Sama tematyka żartów nie musi być powodem do krytyki, czego dowodzi sporo aluzji do seksu w serialu "Allo allo" - ale nie udowodnił tego ten film. W ogóle to właśnie raczej Brytyjczycy niż Amerykanie potrafią żartować gustownie i naprawdę w sposób udany, przezabawny, z najbardziej delikatnych tematów jak wady narodowe, starość, śmierć, seks, zboczenie seksualne (postać Grubera w "Allo allo"), itd. We wspomnianym brytyjskim serialu jest znakomity przykład dobrego humoru o seksie - wątek relacji Helgi i Otto Flicka (por. pompowanie przez Helgę kola samochodu i rozkosz przy tym Flicka). Szkoda świetnych aktorów, dobrego rzemiosła filmowego, cechy charakterystycznej wielu hollywoodzkich filmów - zmarnowano ten potencjał. Typowa dla dominującego w Hollywood poczucia humoru przyciężkość ("American Pie", część filmów lub wątków z nich Abrahamsa i Zuckerów, itd.) nie pozwala wznieść się takim filmom na poziom skromniejszych budżetowo znakomitych komedii z Europy, np.naszych, Machulskiego, Chęcińskiego.
Mam takie same odczucia. Pamiętam że jako dziecko oglądałem ten film i gdzieś mi utknęło że był on śmieszny. Obejrzałem go wczoraj i byłem wręcz zszokowany tak niskim poziomem żartu i dalej nie mogę się nadziwić co mnie śmieszyło w tym filmie. Żarty prymitywne i w ogóle nie śmieszne.

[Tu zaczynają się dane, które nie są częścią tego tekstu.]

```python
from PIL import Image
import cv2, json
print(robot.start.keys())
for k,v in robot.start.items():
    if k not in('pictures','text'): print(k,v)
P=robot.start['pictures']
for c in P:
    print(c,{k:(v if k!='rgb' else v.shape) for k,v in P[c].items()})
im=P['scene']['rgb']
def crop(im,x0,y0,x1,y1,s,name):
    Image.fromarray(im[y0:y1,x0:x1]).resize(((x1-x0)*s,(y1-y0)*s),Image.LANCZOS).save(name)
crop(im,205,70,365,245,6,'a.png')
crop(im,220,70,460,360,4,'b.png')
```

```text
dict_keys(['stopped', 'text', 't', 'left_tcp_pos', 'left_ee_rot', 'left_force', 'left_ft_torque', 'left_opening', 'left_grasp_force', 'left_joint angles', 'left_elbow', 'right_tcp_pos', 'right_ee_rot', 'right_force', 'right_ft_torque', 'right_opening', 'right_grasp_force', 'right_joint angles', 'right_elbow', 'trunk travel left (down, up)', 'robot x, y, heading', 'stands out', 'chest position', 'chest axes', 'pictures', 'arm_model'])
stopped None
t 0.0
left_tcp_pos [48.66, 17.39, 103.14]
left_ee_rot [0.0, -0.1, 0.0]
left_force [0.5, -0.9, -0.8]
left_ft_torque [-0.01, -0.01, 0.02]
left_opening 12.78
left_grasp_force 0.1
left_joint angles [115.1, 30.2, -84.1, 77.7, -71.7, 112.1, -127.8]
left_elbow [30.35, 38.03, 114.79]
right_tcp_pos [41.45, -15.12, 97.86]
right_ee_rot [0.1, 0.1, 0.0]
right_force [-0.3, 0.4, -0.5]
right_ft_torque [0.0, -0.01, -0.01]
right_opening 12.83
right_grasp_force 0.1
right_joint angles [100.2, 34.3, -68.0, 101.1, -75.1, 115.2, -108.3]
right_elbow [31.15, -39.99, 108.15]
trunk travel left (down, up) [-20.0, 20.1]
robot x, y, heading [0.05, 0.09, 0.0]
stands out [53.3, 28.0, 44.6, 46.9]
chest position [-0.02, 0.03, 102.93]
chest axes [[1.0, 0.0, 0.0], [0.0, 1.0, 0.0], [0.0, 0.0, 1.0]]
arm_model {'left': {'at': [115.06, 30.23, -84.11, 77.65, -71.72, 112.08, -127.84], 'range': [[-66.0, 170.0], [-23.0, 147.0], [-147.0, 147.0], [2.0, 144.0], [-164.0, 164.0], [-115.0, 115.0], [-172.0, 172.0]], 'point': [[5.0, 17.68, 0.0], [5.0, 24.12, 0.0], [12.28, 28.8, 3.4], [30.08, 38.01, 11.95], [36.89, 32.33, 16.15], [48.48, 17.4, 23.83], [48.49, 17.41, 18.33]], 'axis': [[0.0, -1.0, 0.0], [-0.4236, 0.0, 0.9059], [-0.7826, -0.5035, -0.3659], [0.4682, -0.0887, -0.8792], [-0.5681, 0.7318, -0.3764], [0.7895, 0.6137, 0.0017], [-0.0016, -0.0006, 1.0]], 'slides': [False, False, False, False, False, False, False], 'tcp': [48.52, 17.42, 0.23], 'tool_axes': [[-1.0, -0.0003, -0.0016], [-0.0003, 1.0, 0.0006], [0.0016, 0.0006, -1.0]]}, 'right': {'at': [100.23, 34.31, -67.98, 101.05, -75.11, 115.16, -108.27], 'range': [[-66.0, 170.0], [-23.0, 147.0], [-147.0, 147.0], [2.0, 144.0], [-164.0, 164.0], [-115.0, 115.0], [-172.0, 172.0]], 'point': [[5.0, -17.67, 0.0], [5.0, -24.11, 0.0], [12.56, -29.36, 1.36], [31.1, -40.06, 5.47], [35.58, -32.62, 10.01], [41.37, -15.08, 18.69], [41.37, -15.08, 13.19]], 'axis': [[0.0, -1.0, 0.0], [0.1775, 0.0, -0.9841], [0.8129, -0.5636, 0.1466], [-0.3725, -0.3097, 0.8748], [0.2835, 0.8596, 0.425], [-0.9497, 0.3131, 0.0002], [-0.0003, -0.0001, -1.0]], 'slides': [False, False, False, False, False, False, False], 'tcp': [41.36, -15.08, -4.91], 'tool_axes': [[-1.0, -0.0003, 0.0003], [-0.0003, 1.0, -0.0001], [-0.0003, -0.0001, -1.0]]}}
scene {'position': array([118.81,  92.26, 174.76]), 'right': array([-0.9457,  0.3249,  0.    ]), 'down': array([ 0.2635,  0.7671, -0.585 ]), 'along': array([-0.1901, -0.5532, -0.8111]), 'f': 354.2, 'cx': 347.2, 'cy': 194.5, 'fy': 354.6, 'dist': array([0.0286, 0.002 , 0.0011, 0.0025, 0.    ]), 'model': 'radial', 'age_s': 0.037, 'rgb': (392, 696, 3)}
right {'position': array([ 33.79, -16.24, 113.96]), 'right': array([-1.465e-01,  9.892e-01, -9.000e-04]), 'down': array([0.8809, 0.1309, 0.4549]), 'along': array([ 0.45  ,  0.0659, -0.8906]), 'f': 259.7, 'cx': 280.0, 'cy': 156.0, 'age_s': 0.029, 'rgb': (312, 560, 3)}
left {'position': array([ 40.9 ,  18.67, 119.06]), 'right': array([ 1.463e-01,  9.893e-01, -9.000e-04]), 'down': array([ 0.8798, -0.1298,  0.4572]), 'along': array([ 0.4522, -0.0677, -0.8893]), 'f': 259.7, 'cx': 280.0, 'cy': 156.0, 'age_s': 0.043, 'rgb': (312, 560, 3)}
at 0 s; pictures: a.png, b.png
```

Może oglądaliście w innym, nowszym tłumaczeniu, bo wielu tu pisało, że nowe jest beznadziejne i nieśmieszne w przeciwieństwie do starszego.
Nie. Bardziej mi chodzi o poziom tych żartów. To już nie śmieszy. Jak się dzieckiem było to i owszem ale teraz już przestało :)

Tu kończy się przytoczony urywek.